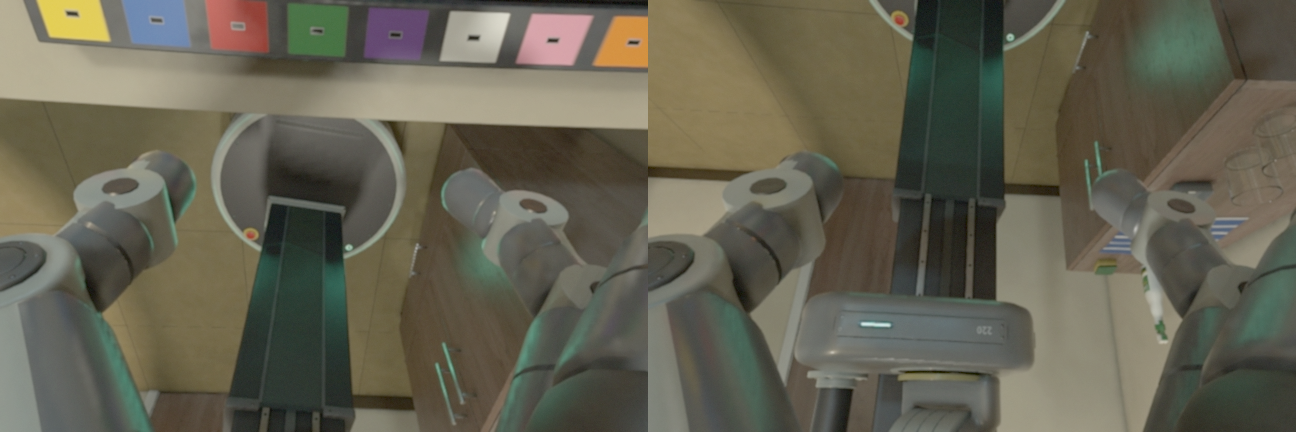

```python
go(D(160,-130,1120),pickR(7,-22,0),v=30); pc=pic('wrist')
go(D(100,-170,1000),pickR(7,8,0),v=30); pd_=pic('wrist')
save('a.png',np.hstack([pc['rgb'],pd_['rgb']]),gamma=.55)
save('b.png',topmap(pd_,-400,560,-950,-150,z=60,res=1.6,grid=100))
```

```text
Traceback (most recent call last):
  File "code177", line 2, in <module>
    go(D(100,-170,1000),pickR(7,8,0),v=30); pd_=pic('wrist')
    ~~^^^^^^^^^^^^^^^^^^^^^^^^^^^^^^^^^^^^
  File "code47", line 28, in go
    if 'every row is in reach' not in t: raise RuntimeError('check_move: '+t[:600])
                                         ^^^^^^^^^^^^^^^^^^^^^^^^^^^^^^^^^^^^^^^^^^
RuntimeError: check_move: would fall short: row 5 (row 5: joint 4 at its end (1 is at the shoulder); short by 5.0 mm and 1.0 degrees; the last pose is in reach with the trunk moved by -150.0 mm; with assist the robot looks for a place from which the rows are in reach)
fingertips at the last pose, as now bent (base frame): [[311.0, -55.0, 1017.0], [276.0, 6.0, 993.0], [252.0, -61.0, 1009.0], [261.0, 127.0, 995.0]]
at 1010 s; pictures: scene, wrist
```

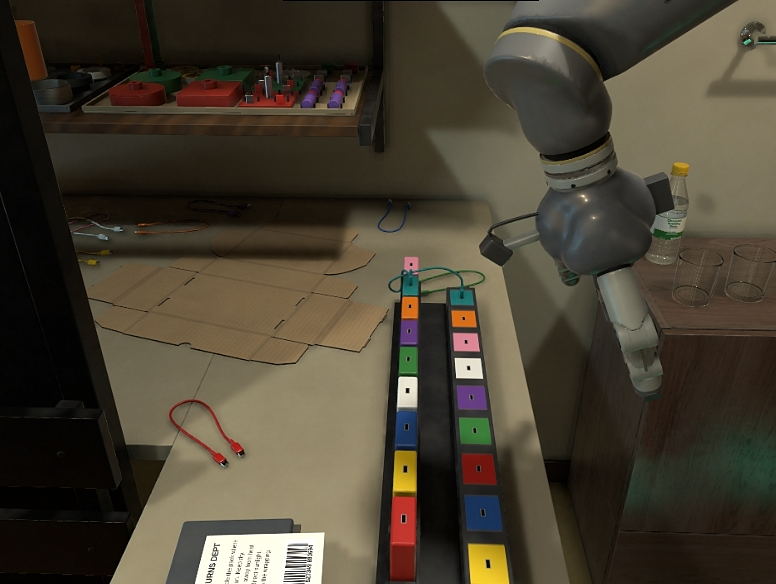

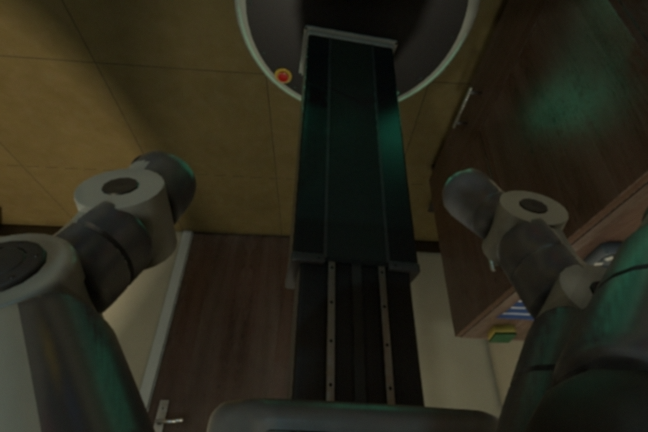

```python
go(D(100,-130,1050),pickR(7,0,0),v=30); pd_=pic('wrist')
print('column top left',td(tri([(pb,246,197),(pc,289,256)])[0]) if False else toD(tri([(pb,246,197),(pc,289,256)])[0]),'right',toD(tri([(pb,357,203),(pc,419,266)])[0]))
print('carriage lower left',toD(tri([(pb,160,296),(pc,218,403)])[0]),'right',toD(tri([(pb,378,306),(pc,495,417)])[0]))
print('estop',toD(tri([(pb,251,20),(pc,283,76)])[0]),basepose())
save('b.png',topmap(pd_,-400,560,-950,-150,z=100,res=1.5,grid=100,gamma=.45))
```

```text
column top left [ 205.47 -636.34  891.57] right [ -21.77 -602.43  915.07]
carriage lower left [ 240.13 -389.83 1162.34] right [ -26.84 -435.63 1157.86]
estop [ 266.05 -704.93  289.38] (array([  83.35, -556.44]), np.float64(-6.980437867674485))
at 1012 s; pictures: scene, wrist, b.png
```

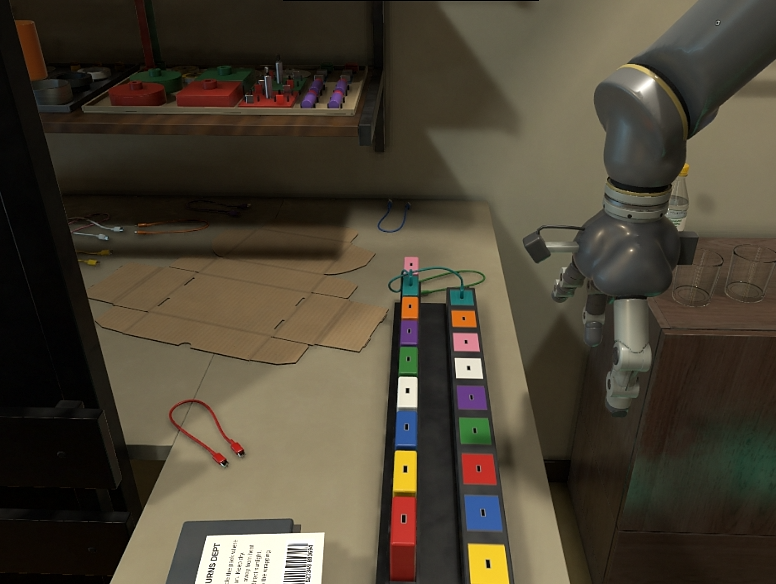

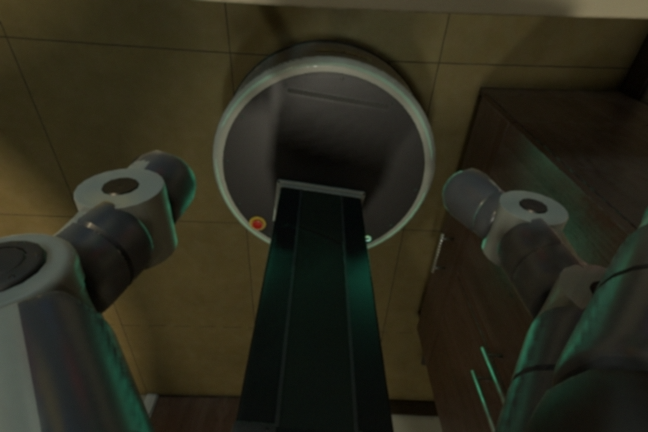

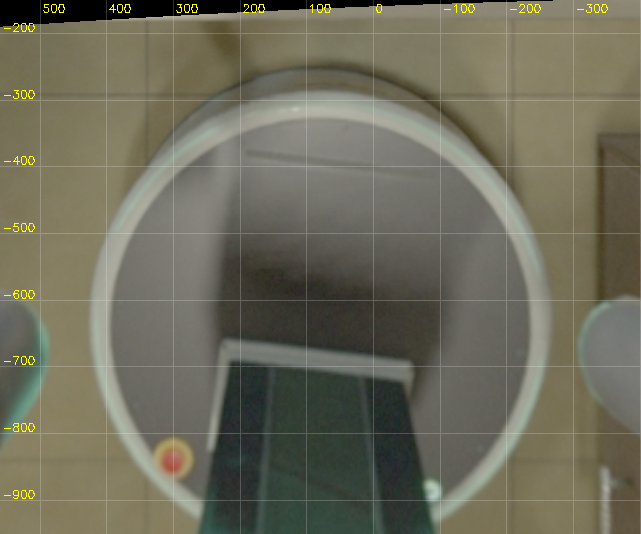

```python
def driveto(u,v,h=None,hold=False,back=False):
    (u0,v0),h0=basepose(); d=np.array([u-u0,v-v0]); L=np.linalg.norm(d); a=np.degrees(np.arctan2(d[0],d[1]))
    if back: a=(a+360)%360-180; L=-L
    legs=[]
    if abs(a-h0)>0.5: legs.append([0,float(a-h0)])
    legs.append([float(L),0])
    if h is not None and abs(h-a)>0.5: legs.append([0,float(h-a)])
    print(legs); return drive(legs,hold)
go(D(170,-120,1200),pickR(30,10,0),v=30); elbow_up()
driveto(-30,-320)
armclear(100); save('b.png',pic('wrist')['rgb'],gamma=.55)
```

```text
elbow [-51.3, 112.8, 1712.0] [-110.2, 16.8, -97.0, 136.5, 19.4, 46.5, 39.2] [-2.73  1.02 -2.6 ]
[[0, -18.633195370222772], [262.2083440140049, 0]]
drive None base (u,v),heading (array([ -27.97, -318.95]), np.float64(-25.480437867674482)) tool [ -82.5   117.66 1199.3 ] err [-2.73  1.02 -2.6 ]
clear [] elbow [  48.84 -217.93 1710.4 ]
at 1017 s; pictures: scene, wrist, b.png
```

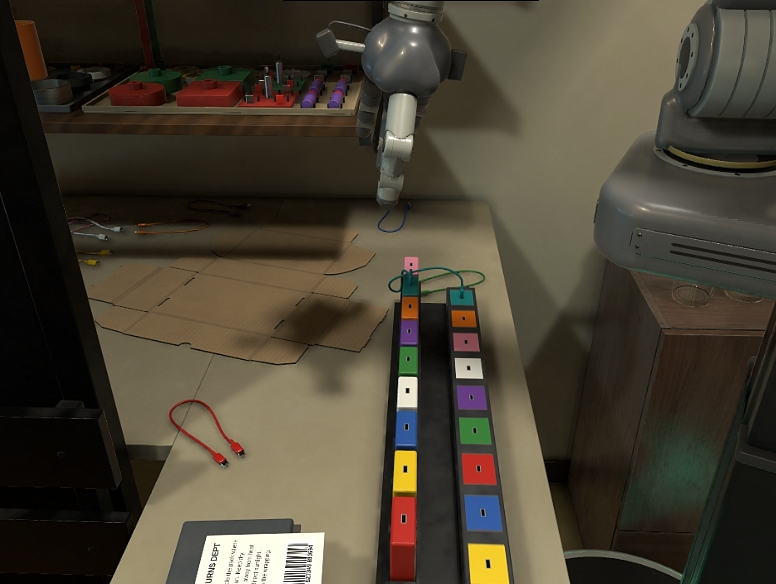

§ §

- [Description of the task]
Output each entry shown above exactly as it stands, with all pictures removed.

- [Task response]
```python
go(D(160,-130,1120),pickR(7,-22,0),v=30); pc=pic('wrist')
go(D(100,-170,1000),pickR(7,8,0),v=30); pd_=pic('wrist')
save('a.png',np.hstack([pc['rgb'],pd_['rgb']]),gamma=.55)
save('b.png',topmap(pd_,-400,560,-950,-150,z=60,res=1.6,grid=100))
```

```text
Traceback (most recent call last):
  File "code177", line 2, in <module>
    go(D(100,-170,1000),pickR(7,8,0),v=30); pd_=pic('wrist')
    ~~^^^^^^^^^^^^^^^^^^^^^^^^^^^^^^^^^^^^
  File "code47", line 28, in go
    if 'every row is in reach' not in t: raise RuntimeError('check_move: '+t[:600])
                                         ^^^^^^^^^^^^^^^^^^^^^^^^^^^^^^^^^^^^^^^^^^
RuntimeError: check_move: would fall short: row 5 (row 5: joint 4 at its end (1 is at the shoulder); short by 5.0 mm and 1.0 degrees; the last pose is in reach with the trunk moved by -150.0 mm; with assist the robot looks for a place from which the rows are in reach)
fingertips at the last pose, as now bent (base frame): [[311.0, -55.0, 1017.0], [276.0, 6.0, 993.0], [252.0, -61.0, 1009.0], [261.0, 127.0, 995.0]]
at 1010 s; pictures: scene, wrist
```



```python
go(D(100,-130,1050),pickR(7,0,0),v=30); pd_=pic('wrist')
print('column top left',td(tri([(pb,246,197),(pc,289,256)])[0]) if False else toD(tri([(pb,246,197),(pc,289,256)])[0]),'right',toD(tri([(pb,357,203),(pc,419,266)])[0]))
print('carriage lower left',toD(tri([(pb,160,296),(pc,218,403)])[0]),'right',toD(tri([(pb,378,306),(pc,495,417)])[0]))
print('estop',toD(tri([(pb,251,20),(pc,283,76)])[0]),basepose())
save('b.png',topmap(pd_,-400,560,-950,-150,z=100,res=1.5,grid=100,gamma=.45))
```

```text
column top left [ 205.47 -636.34  891.57] right [ -21.77 -602.43  915.07]
carriage lower left [ 240.13 -389.83 1162.34] right [ -26.84 -435.63 1157.86]
estop [ 266.05 -704.93  289.38] (array([  83.35, -556.44]), np.float64(-6.980437867674485))
at 1012 s; pictures: scene, wrist, b.png
```




```python
def driveto(u,v,h=None,hold=False,back=False):
    (u0,v0),h0=basepose(); d=np.array([u-u0,v-v0]); L=np.linalg.norm(d); a=np.degrees(np.arctan2(d[0],d[1]))
    if back: a=(a+360)%360-180; L=-L
    legs=[]
    if abs(a-h0)>0.5: legs.append([0,float(a-h0)])
    legs.append([float(L),0])
    if h is not None and abs(h-a)>0.5: legs.append([0,float(h-a)])
    print(legs); return drive(legs,hold)
go(D(170,-120,1200),pickR(30,10,0),v=30); elbow_up()
driveto(-30,-320)
armclear(100); save('b.png',pic('wrist')['rgb'],gamma=.55)
```

```text
elbow [-51.3, 112.8, 1712.0] [-110.2, 16.8, -97.0, 136.5, 19.4, 46.5, 39.2] [-2.73  1.02 -2.6 ]
[[0, -18.633195370222772], [262.2083440140049, 0]]
drive None base (u,v),heading (array([ -27.97, -318.95]), np.float64(-25.480437867674482)) tool [ -82.5   117.66 1199.3 ] err [-2.73  1.02 -2.6 ]
clear [] elbow [  48.84 -217.93 1710.4 ]
at 1017 s; pictures: scene, wrist, b.png
```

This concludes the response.